Page 19 of Merciless

“Mavwick,” a little voice calls before she races my way with her arms out wide.My lips spread in a wide smile as my heart tumbles in my chest.

“Hey, trouble. What are you doing awake?” I ask, lifting the dark-haired little cherub up and making her giggle.

She’s the best thing this town has to offer. It kills me that she’s forced to grow up here, experiencing the worst that life has to offer.

“The sun is up, so I am up,” she announces, before her exhausted looking grandmother shuffles into the room.

I study her closely, noting the extra lines on her face and the dark shadows under her eyes. She’s too old to be running around after a wild toddler, but she won’t have it any other way.

I get it. I do. I just wish she’d let me help more.

“The blackout blind I brought is working well then?” I quip.

“As good as a chocolate teapot,” Sheila mutters, making a beeline for the coffee pot. “Coffee? You look like you need one.”

I smile grimly at her in agreement, before putting Daisy down and letting her run toward her toys.

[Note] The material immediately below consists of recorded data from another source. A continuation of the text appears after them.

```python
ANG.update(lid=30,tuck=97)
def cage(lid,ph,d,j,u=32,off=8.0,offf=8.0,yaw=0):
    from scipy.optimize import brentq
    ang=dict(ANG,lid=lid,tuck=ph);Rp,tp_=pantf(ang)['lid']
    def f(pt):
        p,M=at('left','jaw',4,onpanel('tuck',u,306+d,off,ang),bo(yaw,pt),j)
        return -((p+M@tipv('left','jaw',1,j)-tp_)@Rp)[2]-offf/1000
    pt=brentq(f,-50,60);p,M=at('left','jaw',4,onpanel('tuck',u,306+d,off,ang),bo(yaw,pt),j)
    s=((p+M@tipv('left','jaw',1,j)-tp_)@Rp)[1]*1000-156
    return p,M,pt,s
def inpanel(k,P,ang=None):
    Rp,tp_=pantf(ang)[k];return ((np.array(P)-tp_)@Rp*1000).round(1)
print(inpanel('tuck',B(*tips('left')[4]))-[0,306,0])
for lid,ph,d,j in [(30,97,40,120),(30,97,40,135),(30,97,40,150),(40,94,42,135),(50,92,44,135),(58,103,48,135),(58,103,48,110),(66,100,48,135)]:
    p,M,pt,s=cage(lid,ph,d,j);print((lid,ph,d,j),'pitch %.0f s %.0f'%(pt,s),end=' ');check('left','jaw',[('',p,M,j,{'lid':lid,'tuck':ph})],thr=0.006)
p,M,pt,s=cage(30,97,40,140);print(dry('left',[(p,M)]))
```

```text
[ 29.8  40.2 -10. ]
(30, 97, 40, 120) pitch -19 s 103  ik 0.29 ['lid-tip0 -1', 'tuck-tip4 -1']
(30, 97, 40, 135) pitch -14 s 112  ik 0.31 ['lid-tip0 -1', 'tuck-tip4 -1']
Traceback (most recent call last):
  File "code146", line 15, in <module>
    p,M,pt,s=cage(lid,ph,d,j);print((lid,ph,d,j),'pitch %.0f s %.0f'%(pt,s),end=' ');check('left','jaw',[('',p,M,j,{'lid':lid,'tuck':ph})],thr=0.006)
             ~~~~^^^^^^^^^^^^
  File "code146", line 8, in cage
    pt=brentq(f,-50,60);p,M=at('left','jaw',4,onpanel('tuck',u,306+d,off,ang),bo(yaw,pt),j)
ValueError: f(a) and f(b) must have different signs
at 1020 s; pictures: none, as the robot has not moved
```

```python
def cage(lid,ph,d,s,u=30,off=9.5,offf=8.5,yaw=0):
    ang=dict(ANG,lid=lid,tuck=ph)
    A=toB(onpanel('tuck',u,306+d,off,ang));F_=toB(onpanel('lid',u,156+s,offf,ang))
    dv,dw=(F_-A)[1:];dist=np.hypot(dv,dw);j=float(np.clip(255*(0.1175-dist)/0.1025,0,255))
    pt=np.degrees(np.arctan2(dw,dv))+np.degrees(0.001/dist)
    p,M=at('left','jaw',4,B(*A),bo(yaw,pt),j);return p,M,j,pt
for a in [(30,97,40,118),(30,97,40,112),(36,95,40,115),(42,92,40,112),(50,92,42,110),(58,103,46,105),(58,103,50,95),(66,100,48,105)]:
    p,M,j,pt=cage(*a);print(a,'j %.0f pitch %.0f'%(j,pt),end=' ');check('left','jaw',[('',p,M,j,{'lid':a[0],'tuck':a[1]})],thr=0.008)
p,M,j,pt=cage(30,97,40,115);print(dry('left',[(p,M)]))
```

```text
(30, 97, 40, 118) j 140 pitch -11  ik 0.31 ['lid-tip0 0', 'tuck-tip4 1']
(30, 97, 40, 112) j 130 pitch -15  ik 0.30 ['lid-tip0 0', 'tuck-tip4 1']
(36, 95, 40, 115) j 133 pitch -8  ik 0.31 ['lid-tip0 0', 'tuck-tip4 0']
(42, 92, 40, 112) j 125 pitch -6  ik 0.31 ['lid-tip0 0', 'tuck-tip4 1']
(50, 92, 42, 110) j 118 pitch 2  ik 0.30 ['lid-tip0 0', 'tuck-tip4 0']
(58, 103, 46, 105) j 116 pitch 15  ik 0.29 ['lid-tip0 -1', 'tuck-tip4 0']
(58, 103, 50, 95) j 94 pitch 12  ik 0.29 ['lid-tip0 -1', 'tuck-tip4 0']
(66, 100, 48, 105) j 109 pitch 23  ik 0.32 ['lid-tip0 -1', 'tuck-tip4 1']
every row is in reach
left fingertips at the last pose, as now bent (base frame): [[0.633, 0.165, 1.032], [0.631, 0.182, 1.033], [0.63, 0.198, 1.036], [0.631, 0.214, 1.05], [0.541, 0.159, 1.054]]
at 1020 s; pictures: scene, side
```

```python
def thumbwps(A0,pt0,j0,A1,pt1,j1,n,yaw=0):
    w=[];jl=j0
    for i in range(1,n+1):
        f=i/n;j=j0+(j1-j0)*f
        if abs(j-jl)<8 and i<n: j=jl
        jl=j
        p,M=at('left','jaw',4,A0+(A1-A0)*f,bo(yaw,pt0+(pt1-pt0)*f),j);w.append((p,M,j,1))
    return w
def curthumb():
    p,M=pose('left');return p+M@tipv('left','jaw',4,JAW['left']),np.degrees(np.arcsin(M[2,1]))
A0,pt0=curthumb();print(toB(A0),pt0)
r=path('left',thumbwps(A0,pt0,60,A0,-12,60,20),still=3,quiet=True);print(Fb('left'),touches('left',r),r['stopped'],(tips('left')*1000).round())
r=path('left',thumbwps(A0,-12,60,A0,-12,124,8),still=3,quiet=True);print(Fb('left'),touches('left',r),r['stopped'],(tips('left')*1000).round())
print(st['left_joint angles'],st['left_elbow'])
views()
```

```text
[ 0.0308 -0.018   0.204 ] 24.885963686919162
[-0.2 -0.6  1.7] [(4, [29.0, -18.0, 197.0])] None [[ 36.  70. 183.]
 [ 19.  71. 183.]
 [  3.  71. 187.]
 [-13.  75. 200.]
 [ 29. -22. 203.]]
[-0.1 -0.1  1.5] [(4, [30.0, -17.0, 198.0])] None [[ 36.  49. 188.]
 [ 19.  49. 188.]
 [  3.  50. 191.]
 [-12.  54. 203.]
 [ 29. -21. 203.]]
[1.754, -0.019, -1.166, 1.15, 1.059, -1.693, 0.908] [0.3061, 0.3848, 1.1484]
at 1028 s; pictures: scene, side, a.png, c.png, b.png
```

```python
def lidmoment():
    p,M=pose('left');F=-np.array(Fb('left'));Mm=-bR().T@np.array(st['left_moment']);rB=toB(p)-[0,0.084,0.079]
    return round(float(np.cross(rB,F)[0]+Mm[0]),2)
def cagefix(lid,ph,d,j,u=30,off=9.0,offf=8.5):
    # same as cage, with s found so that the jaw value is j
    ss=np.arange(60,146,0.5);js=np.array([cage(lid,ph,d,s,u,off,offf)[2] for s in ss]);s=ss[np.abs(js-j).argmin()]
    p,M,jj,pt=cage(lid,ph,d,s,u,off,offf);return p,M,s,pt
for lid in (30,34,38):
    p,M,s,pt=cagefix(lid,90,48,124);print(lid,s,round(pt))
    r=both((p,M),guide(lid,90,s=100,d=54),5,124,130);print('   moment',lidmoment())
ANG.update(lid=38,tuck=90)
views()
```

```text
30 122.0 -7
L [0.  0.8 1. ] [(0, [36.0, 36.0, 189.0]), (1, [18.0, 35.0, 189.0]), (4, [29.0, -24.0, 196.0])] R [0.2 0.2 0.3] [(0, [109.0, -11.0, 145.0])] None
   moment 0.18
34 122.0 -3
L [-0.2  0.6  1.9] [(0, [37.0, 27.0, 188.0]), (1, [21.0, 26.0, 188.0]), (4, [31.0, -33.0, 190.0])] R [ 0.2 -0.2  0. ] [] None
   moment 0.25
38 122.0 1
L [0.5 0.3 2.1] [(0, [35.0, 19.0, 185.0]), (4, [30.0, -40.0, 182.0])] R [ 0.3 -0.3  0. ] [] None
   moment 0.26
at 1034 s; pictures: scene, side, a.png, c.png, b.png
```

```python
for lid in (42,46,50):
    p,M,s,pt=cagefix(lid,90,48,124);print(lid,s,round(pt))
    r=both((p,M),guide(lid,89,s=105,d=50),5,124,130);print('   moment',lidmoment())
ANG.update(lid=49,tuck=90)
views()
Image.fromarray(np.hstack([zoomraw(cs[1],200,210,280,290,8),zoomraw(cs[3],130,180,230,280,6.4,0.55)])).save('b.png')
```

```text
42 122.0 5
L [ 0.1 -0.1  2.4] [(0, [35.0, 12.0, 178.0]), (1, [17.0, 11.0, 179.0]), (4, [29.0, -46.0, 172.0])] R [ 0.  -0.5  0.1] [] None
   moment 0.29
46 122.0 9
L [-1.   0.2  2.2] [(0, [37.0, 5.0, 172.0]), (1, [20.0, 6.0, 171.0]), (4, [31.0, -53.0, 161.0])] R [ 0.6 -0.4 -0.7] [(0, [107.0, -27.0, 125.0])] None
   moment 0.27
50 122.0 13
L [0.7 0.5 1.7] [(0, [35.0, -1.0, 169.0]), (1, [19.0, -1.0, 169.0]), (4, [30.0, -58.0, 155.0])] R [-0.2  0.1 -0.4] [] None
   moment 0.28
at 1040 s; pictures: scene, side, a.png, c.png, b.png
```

“Come and play with me, Mavwick,” she shouts, way louder than necessary for this time in the morning.

“I will,” I promise. “I just need to talk to Grams first.”

She stares up at me from her spot on the floor beside her toybox, her argument on the tip of her tongue, but she knows better than to complain.

“What’s going on?” Sheila asks once Daisy is distracted and chattering away to her dolls.

“Alana has vanished,” I confess quietly.

“Maverick,” Sheila chastises.

“I don’t need a lecture,” I mutter. “I just need to know if you’ve heard anything.”

Her hands still, and she sucks in a breath before she turns her eyes on me.

“Maverick, don’t you think that I’d have called you if I heard anything?”

I stare back at her, trying to pretend I’m not intimidated by a seventy-something-year-old woman. But hell, this old-school Creeker just has some kind of aura about her that can bring even the baddest gangster to his knees—metaphorically and literally, I’m sure.

“Yeah, I know,” I say, rubbing the back of my neck.

“I warned you that this would happen. Free spirits aren’t meant to be tied down, Maverick Murray.”

“She wouldn’t just run. Not without—”

“Telling you?

“Don’t be naïve, boy. If she wanted out, the last thing she would do is tell you. She knows too well that you’d drag her straight back, kicking and screaming. Maybe this is for the best.”

“No,” I argue.

I know what she’s saying is true. It’s the first option I came up with when she never returned home yesterday.

But I don’t want to believe it.

I won’t believe it.

What we have. It might be unconventional, but it works for us. Or at least it does to a point.

I thought she was happy-ish.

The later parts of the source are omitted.